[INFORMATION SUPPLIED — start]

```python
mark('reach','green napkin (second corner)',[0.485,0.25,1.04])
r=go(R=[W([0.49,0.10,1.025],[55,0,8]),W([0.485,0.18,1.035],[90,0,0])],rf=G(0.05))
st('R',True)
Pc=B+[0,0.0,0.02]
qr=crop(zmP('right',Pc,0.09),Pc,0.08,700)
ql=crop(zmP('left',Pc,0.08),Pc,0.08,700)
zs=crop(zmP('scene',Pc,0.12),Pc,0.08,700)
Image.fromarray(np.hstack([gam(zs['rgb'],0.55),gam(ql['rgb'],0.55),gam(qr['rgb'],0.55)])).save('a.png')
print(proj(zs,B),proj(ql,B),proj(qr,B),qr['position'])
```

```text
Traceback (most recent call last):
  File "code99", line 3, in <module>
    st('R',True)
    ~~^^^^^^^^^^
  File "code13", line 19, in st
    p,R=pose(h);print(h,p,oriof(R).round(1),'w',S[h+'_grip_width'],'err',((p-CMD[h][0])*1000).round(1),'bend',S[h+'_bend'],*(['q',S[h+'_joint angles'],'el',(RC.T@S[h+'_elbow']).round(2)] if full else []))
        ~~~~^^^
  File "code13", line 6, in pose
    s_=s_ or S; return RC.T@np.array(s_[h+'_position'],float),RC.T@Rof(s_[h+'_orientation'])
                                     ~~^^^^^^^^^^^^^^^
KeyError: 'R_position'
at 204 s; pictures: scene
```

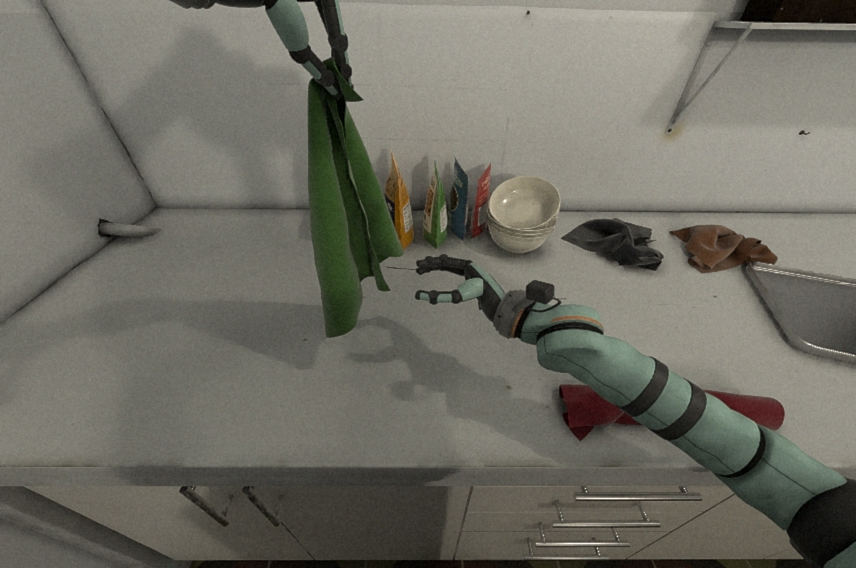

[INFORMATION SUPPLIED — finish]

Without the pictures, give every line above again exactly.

```python
mark('reach','green napkin (second corner)',[0.485,0.25,1.04])
r=go(R=[W([0.49,0.10,1.025],[55,0,8]),W([0.485,0.18,1.035],[90,0,0])],rf=G(0.05))
st('R',True)
Pc=B+[0,0.0,0.02]
qr=crop(zmP('right',Pc,0.09),Pc,0.08,700)
ql=crop(zmP('left',Pc,0.08),Pc,0.08,700)
zs=crop(zmP('scene',Pc,0.12),Pc,0.08,700)
Image.fromarray(np.hstack([gam(zs['rgb'],0.55),gam(ql['rgb'],0.55),gam(qr['rgb'],0.55)])).save('a.png')
print(proj(zs,B),proj(ql,B),proj(qr,B),qr['position'])
```

```text
Traceback (most recent call last):
  File "code99", line 3, in <module>
    st('R',True)
    ~~^^^^^^^^^^
  File "code13", line 19, in st
    p,R=pose(h);print(h,p,oriof(R).round(1),'w',S[h+'_grip_width'],'err',((p-CMD[h][0])*1000).round(1),'bend',S[h+'_bend'],*(['q',S[h+'_joint angles'],'el',(RC.T@S[h+'_elbow']).round(2)] if full else []))
        ~~~~^^^
  File "code13", line 6, in pose
    s_=s_ or S; return RC.T@np.array(s_[h+'_position'],float),RC.T@Rof(s_[h+'_orientation'])
                                     ~~^^^^^^^^^^^^^^^
KeyError: 'R_position'
at 204 s; pictures: scene
```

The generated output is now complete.